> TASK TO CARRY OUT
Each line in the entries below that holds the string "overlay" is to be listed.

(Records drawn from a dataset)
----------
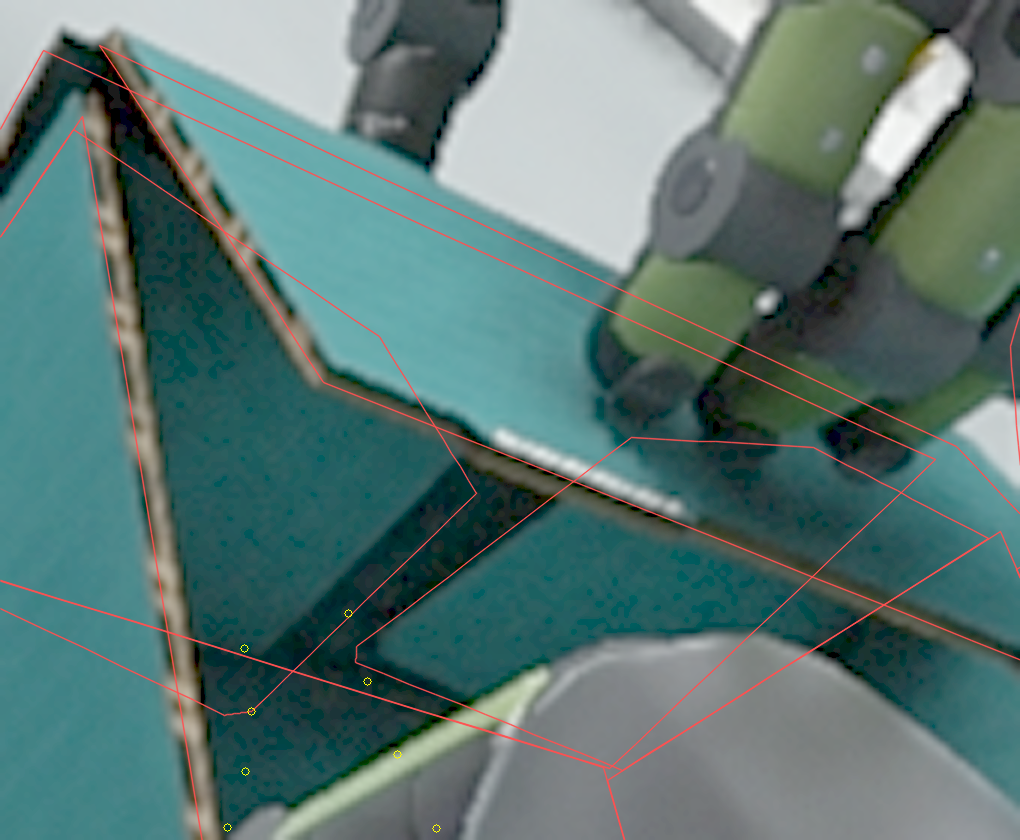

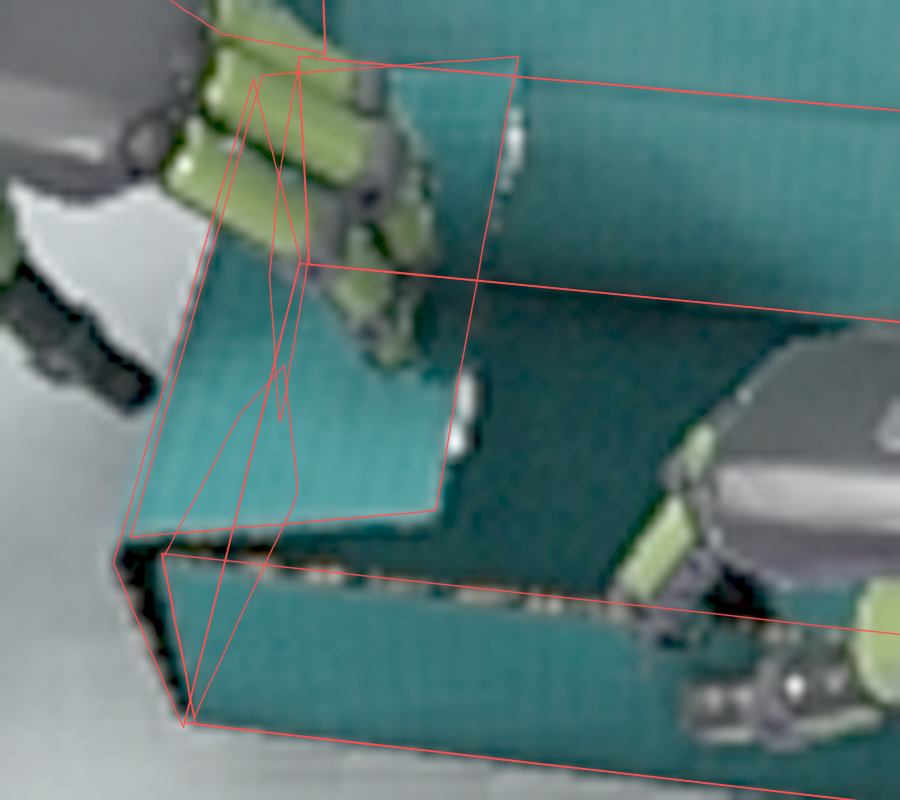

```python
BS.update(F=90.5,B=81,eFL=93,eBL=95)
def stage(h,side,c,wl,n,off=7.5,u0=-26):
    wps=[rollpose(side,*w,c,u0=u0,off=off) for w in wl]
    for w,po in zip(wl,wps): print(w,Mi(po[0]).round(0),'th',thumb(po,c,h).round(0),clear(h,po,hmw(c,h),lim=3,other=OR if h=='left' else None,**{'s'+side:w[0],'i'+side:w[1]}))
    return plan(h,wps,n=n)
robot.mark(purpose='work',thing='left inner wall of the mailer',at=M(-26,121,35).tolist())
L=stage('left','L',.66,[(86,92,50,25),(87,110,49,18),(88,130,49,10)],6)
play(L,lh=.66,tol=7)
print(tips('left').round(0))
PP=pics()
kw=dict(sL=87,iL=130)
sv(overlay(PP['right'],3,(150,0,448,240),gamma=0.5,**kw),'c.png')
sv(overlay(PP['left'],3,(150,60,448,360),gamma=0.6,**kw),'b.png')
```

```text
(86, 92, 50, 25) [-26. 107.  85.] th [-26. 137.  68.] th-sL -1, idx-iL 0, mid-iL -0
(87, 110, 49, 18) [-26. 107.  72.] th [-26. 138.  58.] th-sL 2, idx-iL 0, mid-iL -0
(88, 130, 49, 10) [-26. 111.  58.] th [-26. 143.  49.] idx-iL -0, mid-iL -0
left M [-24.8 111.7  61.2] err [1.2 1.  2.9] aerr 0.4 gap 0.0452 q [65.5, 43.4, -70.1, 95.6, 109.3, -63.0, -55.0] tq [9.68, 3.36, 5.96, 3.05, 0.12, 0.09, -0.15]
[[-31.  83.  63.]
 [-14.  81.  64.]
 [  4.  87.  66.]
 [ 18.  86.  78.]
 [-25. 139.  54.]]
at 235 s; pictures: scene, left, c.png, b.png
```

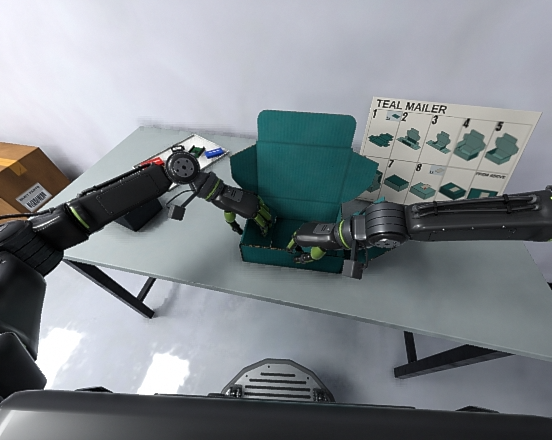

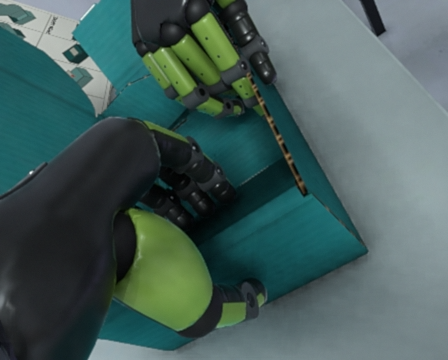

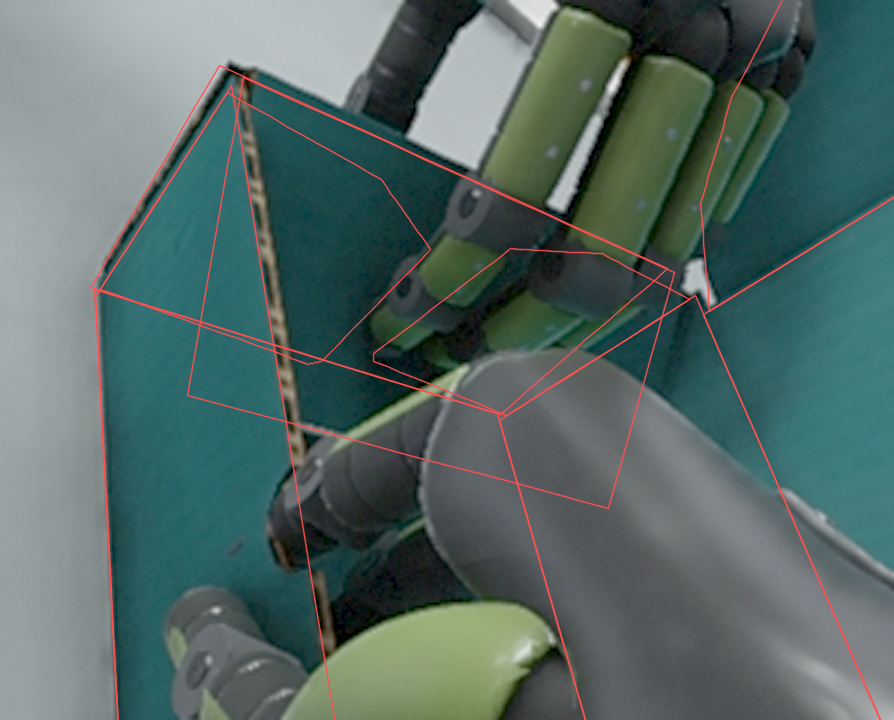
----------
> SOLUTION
sv(overlay(PP['right'],3,(150,0,448,240),gamma=0.5,**kw),'c.png')
sv(overlay(PP['left'],3,(150,60,448,360),gamma=0.6,**kw),'b.png')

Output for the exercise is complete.